Wada, which accredits drug-testing labs around the world, said it was “well aware” of the issue of ethnic variations. It said suspicious results are “just one of several warning signals” and are followed up by carbon-isotope tests that are not influenced by genetic factors.

Wada spokesman Frederic Donze also said the agency has been working with the Lausanne lab for more than three years on developing an athlete passport program.

“This approach … will allow anti-doping organisations to monitor variations in the athlete’s biological profile and subsequently target-test or sanction based on abnormal variations,” he said.

“This detection strategy is not affected by genetic variations.”

Ethnic variations

The ethnic variations, the study said, make it impossible to apply a universal benchmark for testosterone doping. Scientists instead have called for the introduction of a passport system, which measures variations in individual athletes.

“Even if we apply different thresholds we will not be sensitive enough in the detection of testosterone and we have to use another system,” said Christophe Saudan, a researcher with the Lausanne lab. “Now we have to turn to the biological passport, which takes into account the individual range of the athlete.

“The athlete is his own reference. We have to look at the athlete’s reference rather than a population reference.”

The passport system would measure an athlete’s baseline blood and urine profiles against numbers gleaned from subsequent tests. Such “longitudinal” controls wouldn’t necessarily look for specific substances, but could detect changes in body chemistry that would indicate use.

Jiri Dvorak, Fifa’s chief medical officer, said of more than 25,000 doping tests carried out each year between 2004-08 in world football, just 51 were positive for anabolic steroids. He acknowledged there were ethnic differences.

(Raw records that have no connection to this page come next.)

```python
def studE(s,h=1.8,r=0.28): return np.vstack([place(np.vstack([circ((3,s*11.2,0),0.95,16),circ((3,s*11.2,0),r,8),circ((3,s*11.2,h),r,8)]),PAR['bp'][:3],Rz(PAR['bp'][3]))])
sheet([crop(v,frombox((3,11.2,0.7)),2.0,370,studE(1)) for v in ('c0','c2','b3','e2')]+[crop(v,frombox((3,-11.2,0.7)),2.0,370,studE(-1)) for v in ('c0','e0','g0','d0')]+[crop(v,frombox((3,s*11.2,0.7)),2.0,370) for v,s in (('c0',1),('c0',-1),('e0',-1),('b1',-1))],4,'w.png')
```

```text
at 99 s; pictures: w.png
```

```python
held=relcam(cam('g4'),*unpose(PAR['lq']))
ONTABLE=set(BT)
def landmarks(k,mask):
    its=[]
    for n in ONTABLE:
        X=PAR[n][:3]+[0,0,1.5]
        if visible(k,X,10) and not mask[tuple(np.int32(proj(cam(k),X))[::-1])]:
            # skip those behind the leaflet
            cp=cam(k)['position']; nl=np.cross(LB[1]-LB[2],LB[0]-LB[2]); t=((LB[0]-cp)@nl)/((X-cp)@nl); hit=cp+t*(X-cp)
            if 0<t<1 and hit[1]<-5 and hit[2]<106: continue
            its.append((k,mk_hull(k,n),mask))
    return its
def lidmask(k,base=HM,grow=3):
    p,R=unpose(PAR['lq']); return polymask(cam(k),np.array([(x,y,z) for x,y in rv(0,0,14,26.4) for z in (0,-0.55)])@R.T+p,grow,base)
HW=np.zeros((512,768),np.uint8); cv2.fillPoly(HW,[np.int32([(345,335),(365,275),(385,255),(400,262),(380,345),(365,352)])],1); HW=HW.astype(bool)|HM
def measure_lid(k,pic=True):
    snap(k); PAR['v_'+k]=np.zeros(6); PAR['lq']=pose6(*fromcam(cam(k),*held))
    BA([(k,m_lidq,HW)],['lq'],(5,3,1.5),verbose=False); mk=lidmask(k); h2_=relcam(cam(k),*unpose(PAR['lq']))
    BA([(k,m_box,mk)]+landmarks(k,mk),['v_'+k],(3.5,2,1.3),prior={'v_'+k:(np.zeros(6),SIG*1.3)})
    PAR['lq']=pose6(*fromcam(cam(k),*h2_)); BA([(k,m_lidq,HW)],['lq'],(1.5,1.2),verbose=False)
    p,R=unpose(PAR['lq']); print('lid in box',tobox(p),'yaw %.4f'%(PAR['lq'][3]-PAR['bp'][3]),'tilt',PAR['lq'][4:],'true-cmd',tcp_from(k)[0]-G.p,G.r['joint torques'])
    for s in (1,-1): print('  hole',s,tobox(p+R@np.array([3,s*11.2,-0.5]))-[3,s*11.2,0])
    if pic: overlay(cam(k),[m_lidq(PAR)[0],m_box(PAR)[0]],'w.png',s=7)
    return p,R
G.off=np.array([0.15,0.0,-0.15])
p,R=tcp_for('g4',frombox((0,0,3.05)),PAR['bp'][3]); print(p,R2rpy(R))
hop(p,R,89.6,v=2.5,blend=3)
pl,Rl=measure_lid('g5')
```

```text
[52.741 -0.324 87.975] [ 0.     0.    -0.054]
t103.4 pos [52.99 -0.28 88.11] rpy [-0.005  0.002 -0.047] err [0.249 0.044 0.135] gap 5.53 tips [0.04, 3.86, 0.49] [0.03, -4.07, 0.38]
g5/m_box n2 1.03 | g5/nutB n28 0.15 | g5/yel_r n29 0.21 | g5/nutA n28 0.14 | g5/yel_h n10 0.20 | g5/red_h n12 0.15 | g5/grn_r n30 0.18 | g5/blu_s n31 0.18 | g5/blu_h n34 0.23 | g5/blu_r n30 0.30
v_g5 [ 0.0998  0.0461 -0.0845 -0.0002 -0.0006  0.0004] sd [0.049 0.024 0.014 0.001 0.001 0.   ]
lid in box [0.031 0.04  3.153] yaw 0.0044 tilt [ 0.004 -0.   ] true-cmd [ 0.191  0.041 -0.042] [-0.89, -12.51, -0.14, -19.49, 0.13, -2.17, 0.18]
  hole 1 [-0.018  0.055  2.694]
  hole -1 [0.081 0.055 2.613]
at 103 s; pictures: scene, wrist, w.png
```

Dvorak, a member of Wada’s health, medical and research committee, said he would submit the study to the panel’s next meeting in Montreal, Canada, in September.

The chairman of the IOC’s medical commission, Arne Ljungqvist, said the research confirmed what was already known by anti-doping experts but did not cast fresh doubt on previous positive tests.

There have been a number of high-profile cases in sports involving testosterone:

United States cyclist Floyd Landis tested positive with a testosterone/epitestosterone ratio of 11:1 at the 2006 Tour de France. He was later stripped of the Tour title and banned from cycling for two years.

Baseball star Alex Rodriguez admitted using banned substances from 2001-2003 after Sports Illustrated reported that he tested positive for metenolone enanthate and testosterone during baseball’s anonymous survey in 2003.

Two Belarusian hammer throwers were stripped of silver and bronze medals from the Beijing Olympics after testing positive for testosterone.

Lausanne is Switzerland’s fifth-largest city and is home to the International Olympic Committee since 1915.

It also hosts many of the world’s major sports federations as well as Wada’s drug testing lab.

Athletes caught taking banned substances can appeal their punishments at the Court of Arbitration for Sport, also in Lausanne.

Following the 1998 Tour de France doping scandal, the Lausanne-based IOC decided to convene a world conference on doping, bringing together all parties involved in the fight against doping.

The conference took place in Lausanne in February 1999 and produced the Lausanne Declaration on Doping in Sport, which provided for the creation of an independent international anti-doping agency to be fully operational for the 2000 Olympic Games in Sydney. The World Anti-Doping Administration (Wada) was established on November 10, 1999. Its headquarters are in Montreal, Canada.

Wada coordinates the development and implementation of the world anti-doping code, the document harmonising anti-doping policies in all sports and all countries. Some 600 sports organisations have signed up to the new code.

The agency focuses on seven areas: code-compliance monitoring; cooperation with law enforcement, science and medicine; anti-doping coordination (ADAMS); anti-doping development; education and athlete outreach.

Since Wada’s creation, the number of doping checks has risen from 120,000 to nearly 200,000 a year. About 2% of the tests come back positive.